Le Bitcoin, un cryptoactif volatil
Même si le Bitcoin, créé en 2009, semble ainsi avoir certaines caractéristiques d’un système de paiement, quoique non régulé par une Banque centrale, force est de constater qu’il n’est pas simple d’usage et plutôt lent. En effet, comment comparer aisément les prix des produits de la vie courante dans une telle unité ? Quant à sa très grande volatilité, qui fait certes les joies des spéculateurs en herbe ou aguerris, elle limite d’autant sa fonction de réserve de valeur. Les détenteurs de bitcoins qui en avaient acheté à la fin de l’année 2021, avant de voir fondre leur investissement de plus de moitié en quelques semaines, sont là pour en témoigner…
Souhaitant apparemment éviter l’inflation par création monétaire, le créateur, Satoshi Nakamoto, a fixé un plafond d’émission à 21 millions d’unités. Comment, dans ces conditions, répondre à une augmentation soutenue de la demande, sachant que près de 95 % des bitcoins ont déjà été émis ? La seule solution pour l’heure consiste à diviser par deux le nombre de bitcoins créés tous les 210 000 blocs minés sur la blockchain, i.e. environ tous les quatre ans : c’est le fameux « halving », dont le dernier a eu lieu au mois d’avril dernier et qui produit, en général, des effets positifs sur le cours du Bitcoin, en amont ou en aval.
Ménages et investisseurs à l’assaut des cryptoactifs
Bref, qu’on le déplore ou non, le Bitcoin est un ovni numérique, très énergivore par ailleurs, qui s’apparente moins à une cryptomonnaie et davantage à un cryptoactif risqué pour lequel il n’existe aucune Bourse officielle susceptible de sécuriser les échanges et de s’assurer de l’identité des personnes effectuant une transaction. C’est précisément ce qui plaît aux spéculateurs qui peuvent ainsi facilement opérer sur plusieurs bourses d’échanges, pour tenter d’augmenter leurs gains.
De manière plus surprenante, les ménages semblent avoir cédé aux sirènes des cryptoactifs, puisque selon la plateforme d’échanges de cryptomonnaies Gemini, 18 % des Français en détiendraient. Certes, pas uniquement du Bitcoin, même si ce dernier se taille la part de lion. Il semblerait qu’un public plutôt jeune, donc moins sensible au risque, se soit laissé gagner par les promesses de rendement mirobolant des cryptoactifs. Et depuis quelques mois, particuliers et institutionnels peuvent investir dans le Bitcoin sans avoir besoin d’en détenir directement, à la faveur d’une libéralisation des ETF (fonds indiciels cotés) décidée par le gendarme financier américain, la SEC (Securities and Exchange Commission).
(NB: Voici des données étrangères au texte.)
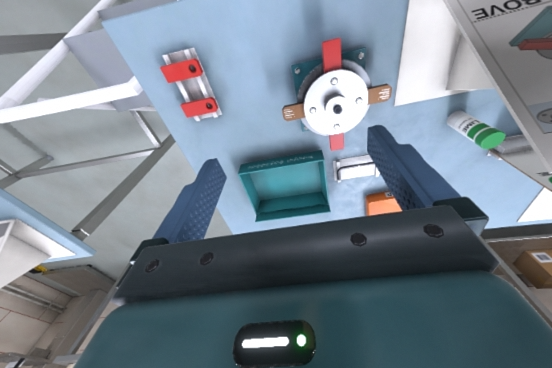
Déréglementation des cryptoactifs et monnaie officielle
L’élection de Donald Trump, qui a promis de faire des États-Unis « la capitale mondiale des cryptos », durant sa campagne pour attirer à lui le vote des libertariens, et l’annonce de la nomination prochaine à la tête de la SEC d’un avocat des cryptoactifs à des fins transactionnelles (légales ?), ne sont pas étrangers au rallye de fin d’année du Bitcoin. Toute la question est maintenant de connaître l’ampleur de cette déréglementation concernant l’autorité de tutelle et l’accès au système bancaire, la faillite de certaines banques américaines trop exposées aux cryptoactifs demeurant encore dans tous les esprits…
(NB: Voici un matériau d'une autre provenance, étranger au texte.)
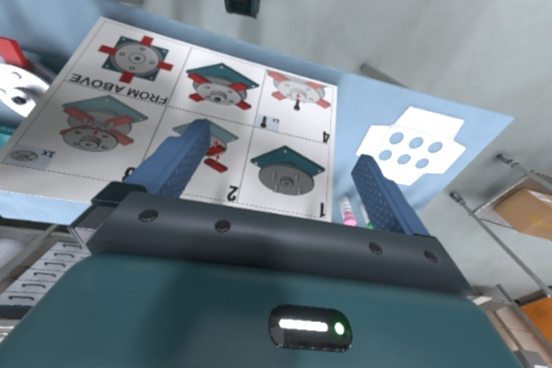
Trump a également promis de créer une réserve stratégique de bitcoins, qui devrait, à terme, servir à rembourser la dette publique ou à diversifier les réserves de la Banque centrale (Fed), mais qui, à court terme, servira surtout de catalyseur de cours pour les cryptoactifs. À bien y réfléchir, cette idée est saugrenue à plus d’un titre. D’abord, parce que les États-Unis détiennent le « privilège exorbitant du dollar », qui leur permet de s’endetter et de rembourser dans la même devise. Ensuite, parce que la création d’un tel fonds nécessiterait de s’endetter pour acheter un cryptoactif privé et risqué, tout en l’exposant aux soubresauts d’un cours sur lequel le gouvernement n’aurait que peu d’influence. Il n’y a guère que les pays dont l’économie est chancelante (Salvador, République centrafricaine…) pour reconnaître le Bitcoin comme monnaie officielle. Quid, en effet, de la souveraineté et du pilotage de la politique monétaire avec une monnaie privée ? Quid de la stabilité monétaire ?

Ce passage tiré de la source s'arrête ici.